"Nuit de chien": Note d'intention du scénariste

Gilles Taurand

On considère à juste titre Une nuit de chien comme l’un des meilleurs romans de l’écrivain uruguayen Juan Carlos Onetti. L’histoire dure une nuit. Une nuit de cauchemar qui préfigure certains des épisodes les plus tragiques de l’histoire récente de l’Amérique latine. Dans une ville en état de siège, chacun cherche désespérément à sauver sa peau.

Tout l’art d’Onetti consiste à faire croire au début qu’un ennemi invisible encercle la ville et qu’il est encore possible d’y échapper. Un paquebot est à quai et doit lever l’ancre aux premières lueurs de l’aube. Jusqu’au moment où le lecteur se rend compte que la ville est tout autant assiégée de l’intérieur. L’ennemi prend alors tous les visages. Chaque personnage devient un tueur en puissance. Il n’y a plus d’allié mais des alliances de passage qui peuvent à tout moment s’inverser. Quand celui qui vous tend la main est susceptible de vous trahir sans raison apparente, c’est le règne de la paranoïa. Une nuit de chien est un récit paranoïaque d’une noirceur peu commune qui s’inscrit dans la veine de Franz Kafka. On pense au Procès, au Château ou à la Colonie pénitentiaire, à ces œuvres qui réinventent chaque fois une terrifiante logique de l’absurde.

Le lecteur du scénario se demandera peut-être où se situe cette ville et à quelle époque se déroule l’action. Chez Onetti, Santamaria est une ville imaginaire, une pure construction mentale qui n’a cependant rien d’arbitraire. Ce qui prédomine, et nous permet d’affirmer que ce récit a une portée universelle, au-delà de son décor crépusculaire, c’est le paysage humain qui le compose de façon implacable comme le ferait une tragédie grecque. Ossorio Vignale en est le héros principal.

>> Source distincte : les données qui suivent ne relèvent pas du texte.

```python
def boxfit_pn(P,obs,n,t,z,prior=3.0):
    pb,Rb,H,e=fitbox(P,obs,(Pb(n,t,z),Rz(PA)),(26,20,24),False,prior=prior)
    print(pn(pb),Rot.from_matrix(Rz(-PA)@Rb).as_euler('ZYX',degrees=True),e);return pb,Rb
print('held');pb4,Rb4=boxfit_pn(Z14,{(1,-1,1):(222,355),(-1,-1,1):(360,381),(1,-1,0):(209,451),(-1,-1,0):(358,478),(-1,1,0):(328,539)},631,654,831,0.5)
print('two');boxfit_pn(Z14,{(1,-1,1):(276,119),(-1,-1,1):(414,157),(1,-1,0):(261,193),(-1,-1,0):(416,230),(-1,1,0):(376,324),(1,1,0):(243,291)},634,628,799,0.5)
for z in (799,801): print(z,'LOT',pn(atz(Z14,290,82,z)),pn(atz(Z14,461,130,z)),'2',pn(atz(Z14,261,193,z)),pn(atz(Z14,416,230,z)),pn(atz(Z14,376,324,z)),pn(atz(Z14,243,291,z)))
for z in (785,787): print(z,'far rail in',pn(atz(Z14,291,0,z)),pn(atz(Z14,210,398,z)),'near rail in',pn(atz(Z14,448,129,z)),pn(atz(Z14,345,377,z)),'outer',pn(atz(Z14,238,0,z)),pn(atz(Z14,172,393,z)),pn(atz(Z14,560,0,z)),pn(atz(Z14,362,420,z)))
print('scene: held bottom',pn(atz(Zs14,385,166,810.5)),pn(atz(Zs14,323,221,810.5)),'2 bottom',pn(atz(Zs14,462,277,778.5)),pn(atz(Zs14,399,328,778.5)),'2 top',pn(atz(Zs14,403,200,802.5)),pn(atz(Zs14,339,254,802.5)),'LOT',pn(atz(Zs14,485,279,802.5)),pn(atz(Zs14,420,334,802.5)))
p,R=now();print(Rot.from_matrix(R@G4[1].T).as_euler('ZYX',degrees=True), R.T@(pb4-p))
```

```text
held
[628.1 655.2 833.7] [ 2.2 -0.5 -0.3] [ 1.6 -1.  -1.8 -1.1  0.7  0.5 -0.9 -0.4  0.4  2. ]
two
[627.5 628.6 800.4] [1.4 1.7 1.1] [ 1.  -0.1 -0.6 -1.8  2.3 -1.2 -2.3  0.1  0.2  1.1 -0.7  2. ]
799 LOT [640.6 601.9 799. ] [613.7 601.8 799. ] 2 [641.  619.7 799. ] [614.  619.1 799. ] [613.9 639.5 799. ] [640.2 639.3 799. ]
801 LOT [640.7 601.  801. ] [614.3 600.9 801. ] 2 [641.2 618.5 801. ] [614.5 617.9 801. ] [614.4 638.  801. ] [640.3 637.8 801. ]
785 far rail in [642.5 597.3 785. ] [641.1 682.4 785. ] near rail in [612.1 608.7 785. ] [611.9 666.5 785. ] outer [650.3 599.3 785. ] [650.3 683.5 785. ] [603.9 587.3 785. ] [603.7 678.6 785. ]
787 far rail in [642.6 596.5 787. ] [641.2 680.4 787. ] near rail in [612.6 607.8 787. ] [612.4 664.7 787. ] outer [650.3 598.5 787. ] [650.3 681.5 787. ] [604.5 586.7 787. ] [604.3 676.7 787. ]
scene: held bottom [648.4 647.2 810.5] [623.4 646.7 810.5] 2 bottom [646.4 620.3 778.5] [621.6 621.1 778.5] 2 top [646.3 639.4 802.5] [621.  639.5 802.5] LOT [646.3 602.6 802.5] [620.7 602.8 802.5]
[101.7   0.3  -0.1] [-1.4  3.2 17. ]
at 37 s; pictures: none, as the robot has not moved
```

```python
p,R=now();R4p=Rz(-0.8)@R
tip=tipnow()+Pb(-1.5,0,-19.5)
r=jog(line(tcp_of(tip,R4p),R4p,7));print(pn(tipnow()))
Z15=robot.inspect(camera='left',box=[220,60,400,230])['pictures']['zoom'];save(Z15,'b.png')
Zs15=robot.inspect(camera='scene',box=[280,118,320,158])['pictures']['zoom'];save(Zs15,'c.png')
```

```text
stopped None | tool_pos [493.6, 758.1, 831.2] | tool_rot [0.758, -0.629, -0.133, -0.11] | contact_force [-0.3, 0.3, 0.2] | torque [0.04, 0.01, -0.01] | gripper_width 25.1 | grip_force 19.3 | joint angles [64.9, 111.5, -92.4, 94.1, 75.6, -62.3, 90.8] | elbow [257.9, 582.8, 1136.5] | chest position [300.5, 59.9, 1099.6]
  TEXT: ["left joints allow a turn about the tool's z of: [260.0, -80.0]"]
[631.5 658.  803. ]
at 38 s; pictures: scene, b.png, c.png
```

Dans le roman d’Onetti, on ignore pour quelle raison cet homme se retrouve pris au piège dans une ville dont il cherche désespérément à s’échapper.

Une de mes premières décisions a été de lui inventer un passé. J’en ai fait un chirurgien qui s’est un jour lancé dans la politique, militant dans un Parti dont on imagine aisément qu’il était à l’opposé des militaires qui désormais veulent prendre leur revanche. Ossorio a ainsi combattu les troupes du général Fraga dans les montagnes du Nord. Il est devenu « le colonel Luis », une sorte de héros mythique. Mais c’est un personnage défait qui revient à Santamaria. Les troupes de Fraga assiègent une ville encombrée de réfugiés. L’assaut final est imminent. Pourquoi revient-il ? Pour mourir en beauté ? Onetti ne donne aucune indication.

J’ai donc imaginé un personnage féminin qui ne figure pas dans le roman. Je l’ai nommé Clara Baldi. Journaliste engagée, elle a été la maîtresse d’Ossorio. Dès le début de l’histoire on comprend qu’elle l’a appelé au secours. Elle a un « plan » pour s’enfuir avec lui sur le Bouver qui doit lever l’ancre à l’aube.

Orphée vient donc chercher son Eurydice dans les enfers. Mais Eurydice a disparu. Clara Baldi a-t-elle été enlevée ? Ou bien joue-t-elle avec les nerfs d’Ossorio pour éprouver son amour ? À moins qu’elle n’ait préféré se réfugier dans les bras d’un autre ?

La figure de la femme disparue n’est certes pas nouvelle au cinéma. Antonioni en a fait un chef d’œuvre. Il se trouve simplement que la pièce manquante d’un puzzle permet toujours un jeu de miroir avec soi-même. C’est d’ailleurs un des défis de ce projet que d’embarquer le personnage principal dans une action au présent toujours soutenue, exactement comme le ferait un thriller, tout en distillant ça et là des fragments du passé, celui d’Ossorio, de Clara, de Morasan, de Barcala et d’autres, sans jamais donner à ces fragments une valeur de clé psychologique. Une nuit pour chercher une vérité qui fuit sans cesse.

Pour le reste, on retrouve la plupart des personnages et des décors du livre d’Onetti. Résignées à leur sort, impuissantes à changer le cours des évènements, les femmes que rencontre Ossorio sont toutes magnifiques à mes yeux. Quant aux hommes dont on sait qu’ils redoutent par-dessus tout l’impuissance, il ne leur reste plus qu’à se réfugier dans le délire de toute-puissance qui les conduit inexorablement au carnage.

Il est des rencontres plus essentielles que d’autres. Le roman d’Onetti, l’univers intime de Werner Schroeter, la volonté combattive de Paulo Branco, autant de convergences qui m’ont conduit à me lancer sans hésiter dans cette adaptation.